Historic house in Maine, United States

Fitch's General Store and House is a historic former commercial establishment on Long Hill Road in the village of East Sebago, Maine. Built about 1870 as a private residence, it became a general store in 1920 and was a mainstay of local business in the rural community. The property was listed on the National Register of Historic Places in 1995. As of 2014, it was apparently again a private residence.

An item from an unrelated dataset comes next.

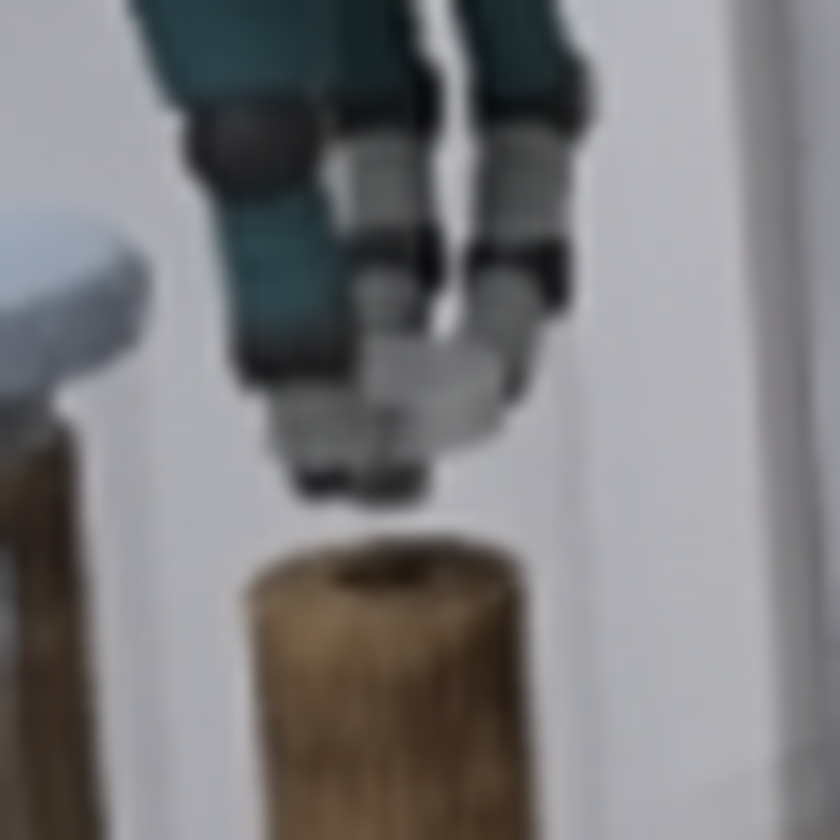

==Description and history==
The former Fitch's General Store is located at the crook of the V-shaped junction between Long Hill Road and Maine State Route 114 in the rural village of East Sebago. It is a rambling 2 1/2-story complex, built of wood framing sheathed in clapboards and resting on a granite foundation. Both the store and the house have gable roofs, with a two-story ell connecting them. There is modest Greek Revival and Italianate styling, including bracketed lintels on some of the windows, and corner pilasters.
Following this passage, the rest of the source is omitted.